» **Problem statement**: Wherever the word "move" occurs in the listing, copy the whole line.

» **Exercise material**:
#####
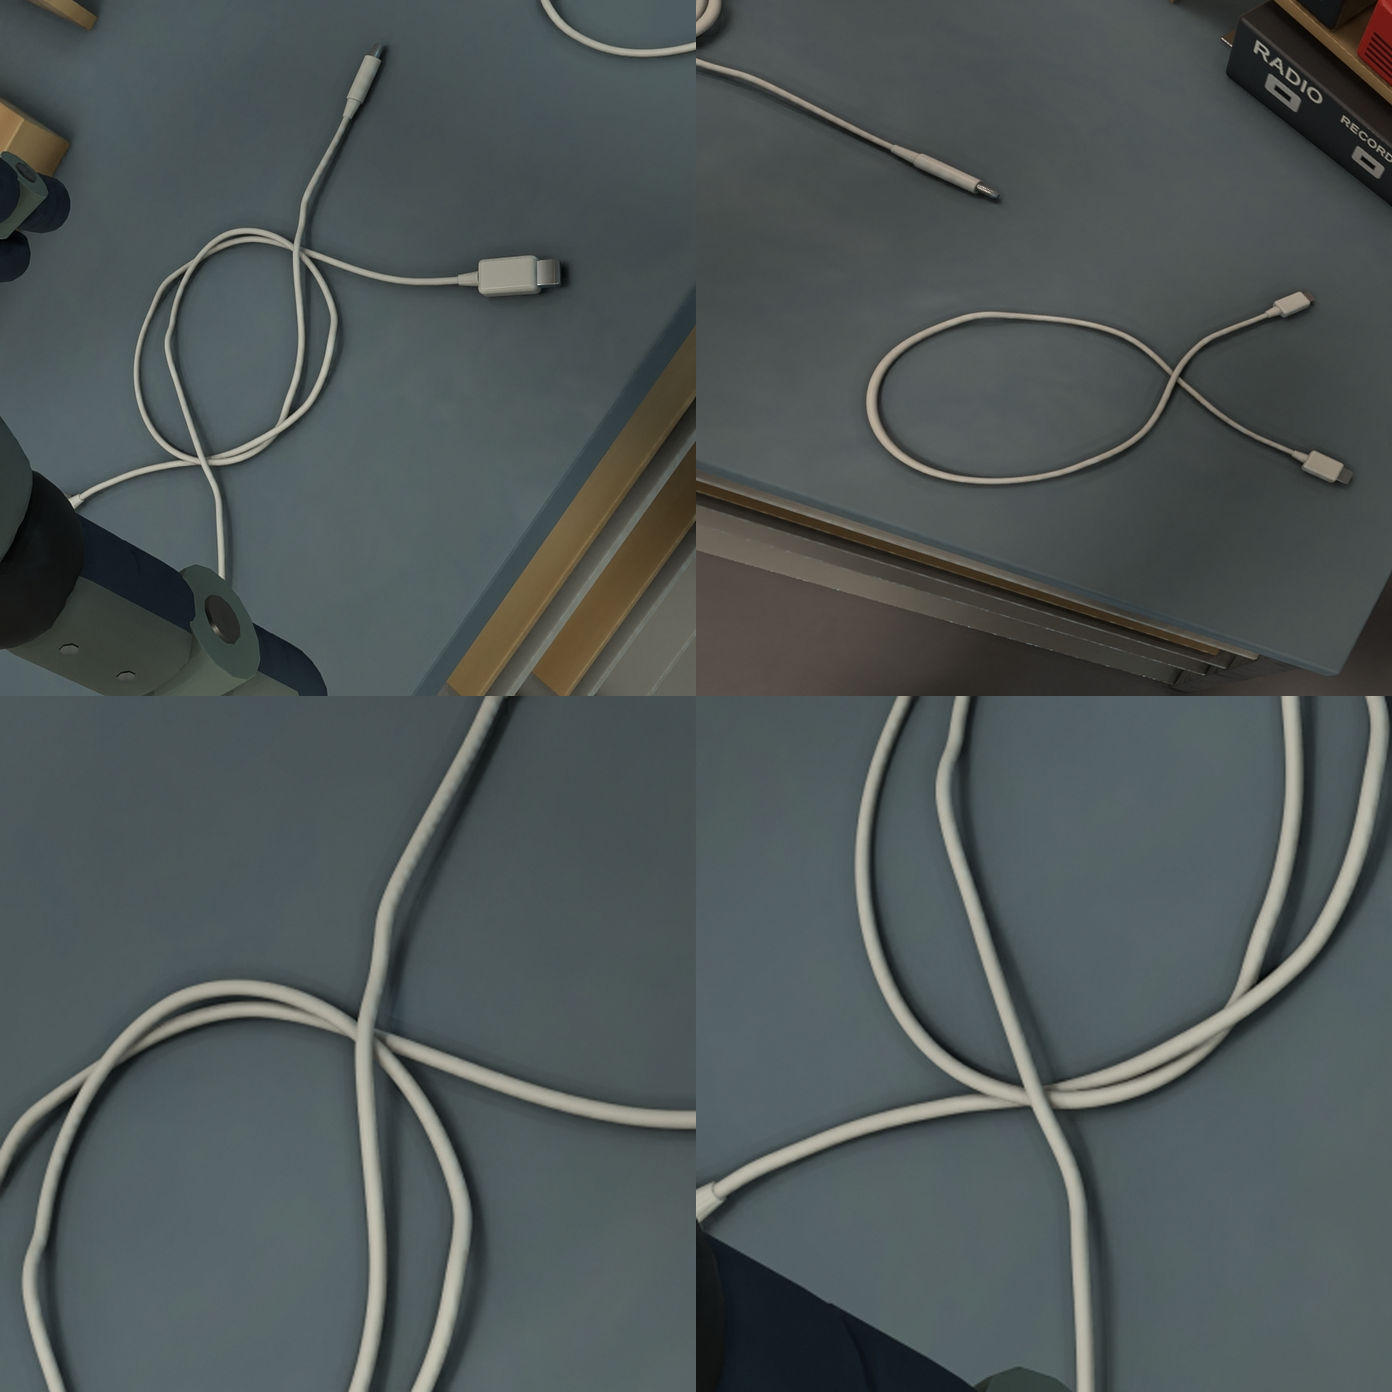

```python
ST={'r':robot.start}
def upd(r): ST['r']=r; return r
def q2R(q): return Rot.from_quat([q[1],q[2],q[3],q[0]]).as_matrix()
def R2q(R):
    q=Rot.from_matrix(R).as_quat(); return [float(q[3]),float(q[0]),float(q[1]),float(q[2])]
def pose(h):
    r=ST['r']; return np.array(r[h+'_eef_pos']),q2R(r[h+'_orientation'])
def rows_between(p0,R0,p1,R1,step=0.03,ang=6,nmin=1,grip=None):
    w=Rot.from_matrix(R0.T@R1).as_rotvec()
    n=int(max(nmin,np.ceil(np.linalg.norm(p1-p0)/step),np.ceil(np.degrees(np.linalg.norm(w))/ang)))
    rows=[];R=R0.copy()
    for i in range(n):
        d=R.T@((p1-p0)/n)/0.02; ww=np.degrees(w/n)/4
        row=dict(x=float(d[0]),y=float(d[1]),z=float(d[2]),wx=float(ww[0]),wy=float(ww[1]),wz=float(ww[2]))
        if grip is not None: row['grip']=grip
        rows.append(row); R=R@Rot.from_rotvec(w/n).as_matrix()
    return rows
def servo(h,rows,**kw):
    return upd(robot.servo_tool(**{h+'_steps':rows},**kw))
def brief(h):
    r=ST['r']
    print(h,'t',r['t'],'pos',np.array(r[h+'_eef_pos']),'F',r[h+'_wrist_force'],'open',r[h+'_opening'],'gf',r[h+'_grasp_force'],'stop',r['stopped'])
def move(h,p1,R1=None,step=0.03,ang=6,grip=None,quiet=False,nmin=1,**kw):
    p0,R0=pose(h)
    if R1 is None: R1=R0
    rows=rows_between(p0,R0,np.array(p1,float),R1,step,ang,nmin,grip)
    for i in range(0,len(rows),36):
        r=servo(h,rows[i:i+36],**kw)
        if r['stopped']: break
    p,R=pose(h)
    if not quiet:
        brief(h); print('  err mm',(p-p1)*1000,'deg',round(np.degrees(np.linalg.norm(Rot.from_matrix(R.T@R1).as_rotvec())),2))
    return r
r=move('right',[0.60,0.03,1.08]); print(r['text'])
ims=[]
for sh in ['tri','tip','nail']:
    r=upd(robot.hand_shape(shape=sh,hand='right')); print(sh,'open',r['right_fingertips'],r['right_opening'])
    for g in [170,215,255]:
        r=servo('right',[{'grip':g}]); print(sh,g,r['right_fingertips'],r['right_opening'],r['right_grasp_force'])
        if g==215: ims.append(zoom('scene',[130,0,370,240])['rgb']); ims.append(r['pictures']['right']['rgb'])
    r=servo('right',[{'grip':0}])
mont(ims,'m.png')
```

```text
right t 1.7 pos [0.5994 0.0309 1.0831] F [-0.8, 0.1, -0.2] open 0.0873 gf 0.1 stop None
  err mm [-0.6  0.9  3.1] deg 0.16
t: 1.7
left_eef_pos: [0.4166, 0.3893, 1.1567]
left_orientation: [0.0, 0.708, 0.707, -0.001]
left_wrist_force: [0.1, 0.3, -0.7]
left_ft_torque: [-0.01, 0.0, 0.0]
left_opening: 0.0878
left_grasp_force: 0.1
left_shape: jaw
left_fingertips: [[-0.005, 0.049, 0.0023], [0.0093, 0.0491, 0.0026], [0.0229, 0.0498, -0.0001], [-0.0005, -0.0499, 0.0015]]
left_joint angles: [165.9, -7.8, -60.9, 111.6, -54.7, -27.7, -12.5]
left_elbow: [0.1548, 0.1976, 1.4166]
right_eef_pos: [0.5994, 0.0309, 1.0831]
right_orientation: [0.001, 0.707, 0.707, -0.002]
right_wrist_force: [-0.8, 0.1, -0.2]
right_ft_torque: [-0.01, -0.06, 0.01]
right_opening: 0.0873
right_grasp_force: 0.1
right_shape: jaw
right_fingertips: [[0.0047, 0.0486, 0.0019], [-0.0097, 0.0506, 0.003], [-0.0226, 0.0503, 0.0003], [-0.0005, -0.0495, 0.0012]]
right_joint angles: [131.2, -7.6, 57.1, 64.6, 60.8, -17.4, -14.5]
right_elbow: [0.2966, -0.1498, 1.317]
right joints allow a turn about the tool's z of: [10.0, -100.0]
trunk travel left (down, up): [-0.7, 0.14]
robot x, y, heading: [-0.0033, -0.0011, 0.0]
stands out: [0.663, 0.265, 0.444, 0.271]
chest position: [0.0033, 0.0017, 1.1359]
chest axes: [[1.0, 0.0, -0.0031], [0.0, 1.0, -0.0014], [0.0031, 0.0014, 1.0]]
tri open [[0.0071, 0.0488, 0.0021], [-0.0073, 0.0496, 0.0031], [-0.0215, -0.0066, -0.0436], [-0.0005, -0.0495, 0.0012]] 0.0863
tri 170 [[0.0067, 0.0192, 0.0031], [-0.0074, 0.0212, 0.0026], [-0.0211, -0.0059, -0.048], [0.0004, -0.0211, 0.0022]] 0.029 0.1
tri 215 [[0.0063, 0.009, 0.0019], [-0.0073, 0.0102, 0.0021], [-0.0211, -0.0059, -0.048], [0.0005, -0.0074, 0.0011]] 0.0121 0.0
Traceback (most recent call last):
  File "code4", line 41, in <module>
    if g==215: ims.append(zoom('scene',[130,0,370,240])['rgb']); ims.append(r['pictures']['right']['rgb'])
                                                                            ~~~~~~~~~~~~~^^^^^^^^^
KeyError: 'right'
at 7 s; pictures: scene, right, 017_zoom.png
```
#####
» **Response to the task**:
def move(h,p1,R1=None,step=0.03,ang=6,grip=None,quiet=False,nmin=1,**kw):
r=move('right',[0.60,0.03,1.08]); print(r['text'])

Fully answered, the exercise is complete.